Bering Sea Program

Working Group Members: Vera Alexander, Ric Brodeur, Anne Hollowed, James Ianelli, Thomas Loughlin, Tom Powell, Alan Springer, Phyllis Stabeno, Trey Walker, and Warren Wooster

Program Rationale

The biological richness of the large shelf and marked similarities in biophysical processes to those found in other large marine ecosystems provide compelling reasons for a U.S. GLOBEC program in the eastern Bering Sea. Annual variation of solar radiation, atmospheric conditions, ice cover and water column structure fueled by a flux of nutrient-rich slope water results in one of the world's most prolific ecosystems (Niebauer et. al. 1990). Primary production over the shelf often begins with a bloom associated with ice-melt (Walsh et. al. 1989) and a "greenbelt" of annual production (>200 gC m-2) occurs over the outer 200 km of the shelf/slope (Schumacher and Reed 1992). The accompanying zooplankton production supports vast populations of migratory marine mammals, birds, fish, and shellfish. The pollock fishery constitutes one of the largest single species fishery in the world and the run of sockeye salmon into Bristol Bay, Alaska, is one of the worldıs largest (45 million adult salmon predicted for 1996). Shellfish and fish harvest from the region represented 40% of the annual U.S. commercial fish harvest in 1994.

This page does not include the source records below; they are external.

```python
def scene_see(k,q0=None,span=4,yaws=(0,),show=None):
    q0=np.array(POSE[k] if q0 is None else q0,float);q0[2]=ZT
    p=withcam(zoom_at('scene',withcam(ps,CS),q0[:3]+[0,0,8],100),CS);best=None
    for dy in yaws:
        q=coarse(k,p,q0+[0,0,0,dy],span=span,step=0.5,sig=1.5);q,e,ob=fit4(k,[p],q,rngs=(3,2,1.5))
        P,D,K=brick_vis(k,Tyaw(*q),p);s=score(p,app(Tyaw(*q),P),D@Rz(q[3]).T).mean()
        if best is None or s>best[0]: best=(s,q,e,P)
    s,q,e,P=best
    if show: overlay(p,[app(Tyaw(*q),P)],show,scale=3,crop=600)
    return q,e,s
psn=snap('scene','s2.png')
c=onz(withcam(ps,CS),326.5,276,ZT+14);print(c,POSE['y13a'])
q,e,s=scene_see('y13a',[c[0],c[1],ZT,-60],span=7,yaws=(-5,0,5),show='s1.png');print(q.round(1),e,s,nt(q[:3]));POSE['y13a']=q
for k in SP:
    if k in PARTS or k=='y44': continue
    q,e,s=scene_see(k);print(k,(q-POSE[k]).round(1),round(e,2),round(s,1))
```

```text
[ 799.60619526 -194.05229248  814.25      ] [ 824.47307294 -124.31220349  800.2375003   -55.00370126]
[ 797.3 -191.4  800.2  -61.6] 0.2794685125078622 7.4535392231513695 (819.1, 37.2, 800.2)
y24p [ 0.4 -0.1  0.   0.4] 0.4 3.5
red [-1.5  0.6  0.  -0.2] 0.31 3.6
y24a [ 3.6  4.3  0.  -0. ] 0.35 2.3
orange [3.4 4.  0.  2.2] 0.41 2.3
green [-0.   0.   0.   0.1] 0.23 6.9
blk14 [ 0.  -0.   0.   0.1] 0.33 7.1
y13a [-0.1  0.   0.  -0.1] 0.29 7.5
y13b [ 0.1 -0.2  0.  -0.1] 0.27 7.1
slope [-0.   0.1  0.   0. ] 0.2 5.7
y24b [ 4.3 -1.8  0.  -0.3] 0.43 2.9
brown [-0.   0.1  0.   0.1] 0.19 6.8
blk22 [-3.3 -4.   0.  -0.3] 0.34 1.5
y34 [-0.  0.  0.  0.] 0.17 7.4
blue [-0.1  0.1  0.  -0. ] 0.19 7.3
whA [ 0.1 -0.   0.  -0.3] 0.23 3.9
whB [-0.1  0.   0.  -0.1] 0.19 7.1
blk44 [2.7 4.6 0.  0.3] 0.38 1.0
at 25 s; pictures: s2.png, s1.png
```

The physical and biological characteristics of the Bering Sea lend themselves to comparisons with other world oceans. The Bering Sea shares several similarities to the Barents Sea ecosystem off the Coast of Norway (Schumacher 1987). The opportunity to draw comparisons between northern latitude seas could be particularly fruitful given the existence of the ICES Cod and Climate program. Comparisons of climatic regimes between the Barents Sea and the Bering Sea suggest that teleconnections exist that produce oscillating periods of low or high atmospheric pressure that persist for 6-12 years. Both regions are heavily influenced by seasonal ice coverage that is directly linked to atmospheric circulation. Like the Barents Sea, the Bering Sea ecosystem is dominated by three pelagic fish species groups [gadids (cod or pollock), herring and capelin] and a large demersal flatfish population. Likewise, the two regions have historically supported large pinniped populations.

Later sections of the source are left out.